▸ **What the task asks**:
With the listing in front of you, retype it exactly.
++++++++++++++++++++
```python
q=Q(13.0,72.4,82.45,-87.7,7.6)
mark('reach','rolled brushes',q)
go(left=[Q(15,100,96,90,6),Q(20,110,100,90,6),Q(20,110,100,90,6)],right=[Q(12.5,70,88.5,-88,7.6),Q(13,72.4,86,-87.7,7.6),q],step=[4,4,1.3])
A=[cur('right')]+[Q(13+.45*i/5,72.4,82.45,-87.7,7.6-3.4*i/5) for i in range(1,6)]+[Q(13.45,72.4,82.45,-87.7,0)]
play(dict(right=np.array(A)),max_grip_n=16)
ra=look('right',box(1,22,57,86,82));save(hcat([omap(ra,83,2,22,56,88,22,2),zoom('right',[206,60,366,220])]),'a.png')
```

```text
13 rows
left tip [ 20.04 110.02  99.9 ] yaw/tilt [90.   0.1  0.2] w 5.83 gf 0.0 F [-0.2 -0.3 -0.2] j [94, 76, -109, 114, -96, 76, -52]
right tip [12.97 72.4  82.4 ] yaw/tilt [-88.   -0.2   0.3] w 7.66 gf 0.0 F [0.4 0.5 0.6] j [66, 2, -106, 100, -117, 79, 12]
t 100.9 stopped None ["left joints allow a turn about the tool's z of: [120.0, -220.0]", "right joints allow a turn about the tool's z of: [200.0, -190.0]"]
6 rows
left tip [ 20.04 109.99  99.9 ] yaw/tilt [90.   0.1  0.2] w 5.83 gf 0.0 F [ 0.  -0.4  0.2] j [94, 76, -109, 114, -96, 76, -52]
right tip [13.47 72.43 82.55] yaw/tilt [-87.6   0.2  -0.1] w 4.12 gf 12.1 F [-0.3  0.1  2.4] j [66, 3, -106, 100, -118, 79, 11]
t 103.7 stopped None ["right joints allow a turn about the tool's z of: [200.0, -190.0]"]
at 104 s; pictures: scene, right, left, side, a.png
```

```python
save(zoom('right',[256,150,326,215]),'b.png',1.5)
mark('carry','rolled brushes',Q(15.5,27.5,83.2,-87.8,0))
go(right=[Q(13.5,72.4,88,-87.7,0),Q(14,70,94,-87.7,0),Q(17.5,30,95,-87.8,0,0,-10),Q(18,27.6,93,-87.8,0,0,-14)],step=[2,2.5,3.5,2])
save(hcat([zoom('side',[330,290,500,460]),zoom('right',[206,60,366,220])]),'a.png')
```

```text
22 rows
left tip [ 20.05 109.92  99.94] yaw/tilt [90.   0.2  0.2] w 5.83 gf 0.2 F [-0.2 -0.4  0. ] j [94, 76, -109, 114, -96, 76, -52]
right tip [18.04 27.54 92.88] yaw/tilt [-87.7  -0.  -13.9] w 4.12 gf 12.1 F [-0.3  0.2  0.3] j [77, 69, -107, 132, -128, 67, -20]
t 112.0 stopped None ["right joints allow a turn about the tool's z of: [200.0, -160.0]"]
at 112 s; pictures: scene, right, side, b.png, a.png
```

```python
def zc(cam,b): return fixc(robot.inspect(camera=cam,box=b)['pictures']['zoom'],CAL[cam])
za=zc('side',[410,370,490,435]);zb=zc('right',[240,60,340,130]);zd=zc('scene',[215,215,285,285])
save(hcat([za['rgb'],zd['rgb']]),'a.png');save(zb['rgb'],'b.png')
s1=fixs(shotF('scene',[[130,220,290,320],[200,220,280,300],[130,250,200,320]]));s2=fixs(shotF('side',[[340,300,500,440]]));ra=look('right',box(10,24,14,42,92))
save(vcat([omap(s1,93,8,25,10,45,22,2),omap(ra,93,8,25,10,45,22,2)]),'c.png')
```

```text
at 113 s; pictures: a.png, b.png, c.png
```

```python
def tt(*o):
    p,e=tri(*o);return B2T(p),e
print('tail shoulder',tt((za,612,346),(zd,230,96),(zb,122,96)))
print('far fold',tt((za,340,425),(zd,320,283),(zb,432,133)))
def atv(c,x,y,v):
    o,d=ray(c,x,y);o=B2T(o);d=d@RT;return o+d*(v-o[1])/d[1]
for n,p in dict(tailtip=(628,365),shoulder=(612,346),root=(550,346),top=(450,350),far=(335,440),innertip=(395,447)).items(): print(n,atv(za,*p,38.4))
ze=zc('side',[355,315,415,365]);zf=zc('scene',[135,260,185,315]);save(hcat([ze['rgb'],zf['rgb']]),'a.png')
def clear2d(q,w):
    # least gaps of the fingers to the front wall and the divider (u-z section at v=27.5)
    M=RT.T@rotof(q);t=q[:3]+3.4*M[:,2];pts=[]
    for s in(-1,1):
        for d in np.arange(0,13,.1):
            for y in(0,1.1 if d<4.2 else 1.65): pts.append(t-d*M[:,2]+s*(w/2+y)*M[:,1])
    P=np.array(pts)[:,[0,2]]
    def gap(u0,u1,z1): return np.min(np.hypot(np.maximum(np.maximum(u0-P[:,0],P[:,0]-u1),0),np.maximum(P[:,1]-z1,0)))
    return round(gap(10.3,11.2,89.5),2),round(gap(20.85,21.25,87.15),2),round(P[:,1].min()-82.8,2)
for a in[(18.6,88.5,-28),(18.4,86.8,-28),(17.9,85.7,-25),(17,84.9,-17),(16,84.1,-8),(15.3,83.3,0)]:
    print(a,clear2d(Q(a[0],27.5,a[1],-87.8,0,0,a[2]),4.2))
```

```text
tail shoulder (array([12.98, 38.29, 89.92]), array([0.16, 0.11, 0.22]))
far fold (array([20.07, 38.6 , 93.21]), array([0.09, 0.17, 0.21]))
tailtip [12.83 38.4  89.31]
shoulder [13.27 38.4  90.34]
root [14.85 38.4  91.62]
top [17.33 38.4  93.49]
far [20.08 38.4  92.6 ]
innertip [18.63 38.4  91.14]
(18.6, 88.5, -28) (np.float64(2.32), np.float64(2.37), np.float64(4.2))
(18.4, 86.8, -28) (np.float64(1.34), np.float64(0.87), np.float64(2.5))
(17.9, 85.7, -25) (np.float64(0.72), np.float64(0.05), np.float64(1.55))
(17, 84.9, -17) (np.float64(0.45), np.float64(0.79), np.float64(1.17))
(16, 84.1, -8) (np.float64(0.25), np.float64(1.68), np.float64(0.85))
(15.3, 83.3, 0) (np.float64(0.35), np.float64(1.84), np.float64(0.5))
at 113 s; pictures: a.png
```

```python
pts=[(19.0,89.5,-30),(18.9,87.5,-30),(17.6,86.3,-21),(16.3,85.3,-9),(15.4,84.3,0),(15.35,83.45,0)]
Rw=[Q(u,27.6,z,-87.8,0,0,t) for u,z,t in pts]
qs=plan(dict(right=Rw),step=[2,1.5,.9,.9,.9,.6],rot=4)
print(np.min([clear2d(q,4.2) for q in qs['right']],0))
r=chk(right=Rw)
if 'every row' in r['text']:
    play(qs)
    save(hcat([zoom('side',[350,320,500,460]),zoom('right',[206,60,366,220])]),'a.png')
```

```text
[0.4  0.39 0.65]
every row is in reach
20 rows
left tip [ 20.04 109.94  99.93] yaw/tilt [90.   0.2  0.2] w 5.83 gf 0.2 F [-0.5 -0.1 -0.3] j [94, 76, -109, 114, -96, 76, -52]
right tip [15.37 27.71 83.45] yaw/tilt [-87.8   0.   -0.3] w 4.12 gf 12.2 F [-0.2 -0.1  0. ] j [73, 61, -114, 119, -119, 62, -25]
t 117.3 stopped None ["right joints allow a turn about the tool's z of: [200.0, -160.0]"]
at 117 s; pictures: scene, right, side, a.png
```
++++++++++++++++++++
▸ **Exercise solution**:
```python
q=Q(13.0,72.4,82.45,-87.7,7.6)
mark('reach','rolled brushes',q)
go(left=[Q(15,100,96,90,6),Q(20,110,100,90,6),Q(20,110,100,90,6)],right=[Q(12.5,70,88.5,-88,7.6),Q(13,72.4,86,-87.7,7.6),q],step=[4,4,1.3])
A=[cur('right')]+[Q(13+.45*i/5,72.4,82.45,-87.7,7.6-3.4*i/5) for i in range(1,6)]+[Q(13.45,72.4,82.45,-87.7,0)]
play(dict(right=np.array(A)),max_grip_n=16)
ra=look('right',box(1,22,57,86,82));save(hcat([omap(ra,83,2,22,56,88,22,2),zoom('right',[206,60,366,220])]),'a.png')
```

```text
13 rows
left tip [ 20.04 110.02  99.9 ] yaw/tilt [90.   0.1  0.2] w 5.83 gf 0.0 F [-0.2 -0.3 -0.2] j [94, 76, -109, 114, -96, 76, -52]
right tip [12.97 72.4  82.4 ] yaw/tilt [-88.   -0.2   0.3] w 7.66 gf 0.0 F [0.4 0.5 0.6] j [66, 2, -106, 100, -117, 79, 12]
t 100.9 stopped None ["left joints allow a turn about the tool's z of: [120.0, -220.0]", "right joints allow a turn about the tool's z of: [200.0, -190.0]"]
6 rows
left tip [ 20.04 109.99  99.9 ] yaw/tilt [90.   0.1  0.2] w 5.83 gf 0.0 F [ 0.  -0.4  0.2] j [94, 76, -109, 114, -96, 76, -52]
right tip [13.47 72.43 82.55] yaw/tilt [-87.6   0.2  -0.1] w 4.12 gf 12.1 F [-0.3  0.1  2.4] j [66, 3, -106, 100, -118, 79, 11]
t 103.7 stopped None ["right joints allow a turn about the tool's z of: [200.0, -190.0]"]
at 104 s; pictures: scene, right, left, side, a.png
```

```python
save(zoom('right',[256,150,326,215]),'b.png',1.5)
mark('carry','rolled brushes',Q(15.5,27.5,83.2,-87.8,0))
go(right=[Q(13.5,72.4,88,-87.7,0),Q(14,70,94,-87.7,0),Q(17.5,30,95,-87.8,0,0,-10),Q(18,27.6,93,-87.8,0,0,-14)],step=[2,2.5,3.5,2])
save(hcat([zoom('side',[330,290,500,460]),zoom('right',[206,60,366,220])]),'a.png')
```

```text
22 rows
left tip [ 20.05 109.92  99.94] yaw/tilt [90.   0.2  0.2] w 5.83 gf 0.2 F [-0.2 -0.4  0. ] j [94, 76, -109, 114, -96, 76, -52]
right tip [18.04 27.54 92.88] yaw/tilt [-87.7  -0.  -13.9] w 4.12 gf 12.1 F [-0.3  0.2  0.3] j [77, 69, -107, 132, -128, 67, -20]
t 112.0 stopped None ["right joints allow a turn about the tool's z of: [200.0, -160.0]"]
at 112 s; pictures: scene, right, side, b.png, a.png
```

```python
def zc(cam,b): return fixc(robot.inspect(camera=cam,box=b)['pictures']['zoom'],CAL[cam])
za=zc('side',[410,370,490,435]);zb=zc('right',[240,60,340,130]);zd=zc('scene',[215,215,285,285])
save(hcat([za['rgb'],zd['rgb']]),'a.png');save(zb['rgb'],'b.png')
s1=fixs(shotF('scene',[[130,220,290,320],[200,220,280,300],[130,250,200,320]]));s2=fixs(shotF('side',[[340,300,500,440]]));ra=look('right',box(10,24,14,42,92))
save(vcat([omap(s1,93,8,25,10,45,22,2),omap(ra,93,8,25,10,45,22,2)]),'c.png')
```

```text
at 113 s; pictures: a.png, b.png, c.png
```

```python
def tt(*o):
    p,e=tri(*o);return B2T(p),e
print('tail shoulder',tt((za,612,346),(zd,230,96),(zb,122,96)))
print('far fold',tt((za,340,425),(zd,320,283),(zb,432,133)))
def atv(c,x,y,v):
    o,d=ray(c,x,y);o=B2T(o);d=d@RT;return o+d*(v-o[1])/d[1]
for n,p in dict(tailtip=(628,365),shoulder=(612,346),root=(550,346),top=(450,350),far=(335,440),innertip=(395,447)).items(): print(n,atv(za,*p,38.4))
ze=zc('side',[355,315,415,365]);zf=zc('scene',[135,260,185,315]);save(hcat([ze['rgb'],zf['rgb']]),'a.png')
def clear2d(q,w):
    # least gaps of the fingers to the front wall and the divider (u-z section at v=27.5)
    M=RT.T@rotof(q);t=q[:3]+3.4*M[:,2];pts=[]
    for s in(-1,1):
        for d in np.arange(0,13,.1):
            for y in(0,1.1 if d<4.2 else 1.65): pts.append(t-d*M[:,2]+s*(w/2+y)*M[:,1])
    P=np.array(pts)[:,[0,2]]
    def gap(u0,u1,z1): return np.min(np.hypot(np.maximum(np.maximum(u0-P[:,0],P[:,0]-u1),0),np.maximum(P[:,1]-z1,0)))
    return round(gap(10.3,11.2,89.5),2),round(gap(20.85,21.25,87.15),2),round(P[:,1].min()-82.8,2)
for a in[(18.6,88.5,-28),(18.4,86.8,-28),(17.9,85.7,-25),(17,84.9,-17),(16,84.1,-8),(15.3,83.3,0)]:
    print(a,clear2d(Q(a[0],27.5,a[1],-87.8,0,0,a[2]),4.2))
```

```text
tail shoulder (array([12.98, 38.29, 89.92]), array([0.16, 0.11, 0.22]))
far fold (array([20.07, 38.6 , 93.21]), array([0.09, 0.17, 0.21]))
tailtip [12.83 38.4  89.31]
shoulder [13.27 38.4  90.34]
root [14.85 38.4  91.62]
top [17.33 38.4  93.49]
far [20.08 38.4  92.6 ]
innertip [18.63 38.4  91.14]
(18.6, 88.5, -28) (np.float64(2.32), np.float64(2.37), np.float64(4.2))
(18.4, 86.8, -28) (np.float64(1.34), np.float64(0.87), np.float64(2.5))
(17.9, 85.7, -25) (np.float64(0.72), np.float64(0.05), np.float64(1.55))
(17, 84.9, -17) (np.float64(0.45), np.float64(0.79), np.float64(1.17))
(16, 84.1, -8) (np.float64(0.25), np.float64(1.68), np.float64(0.85))
(15.3, 83.3, 0) (np.float64(0.35), np.float64(1.84), np.float64(0.5))
at 113 s; pictures: a.png
```

```python
pts=[(19.0,89.5,-30),(18.9,87.5,-30),(17.6,86.3,-21),(16.3,85.3,-9),(15.4,84.3,0),(15.35,83.45,0)]
Rw=[Q(u,27.6,z,-87.8,0,0,t) for u,z,t in pts]
qs=plan(dict(right=Rw),step=[2,1.5,.9,.9,.9,.6],rot=4)
print(np.min([clear2d(q,4.2) for q in qs['right']],0))
r=chk(right=Rw)
if 'every row' in r['text']:
    play(qs)
    save(hcat([zoom('side',[350,320,500,460]),zoom('right',[206,60,366,220])]),'a.png')
```

```text
[0.4  0.39 0.65]
every row is in reach
20 rows
left tip [ 20.04 109.94  99.93] yaw/tilt [90.   0.2  0.2] w 5.83 gf 0.2 F [-0.5 -0.1 -0.3] j [94, 76, -109, 114, -96, 76, -52]
right tip [15.37 27.71 83.45] yaw/tilt [-87.8   0.   -0.3] w 4.12 gf 12.2 F [-0.2 -0.1  0. ] j [73, 61, -114, 119, -119, 62, -25]
t 117.3 stopped None ["right joints allow a turn about the tool's z of: [200.0, -160.0]"]
at 117 s; pictures: scene, right, side, a.png
```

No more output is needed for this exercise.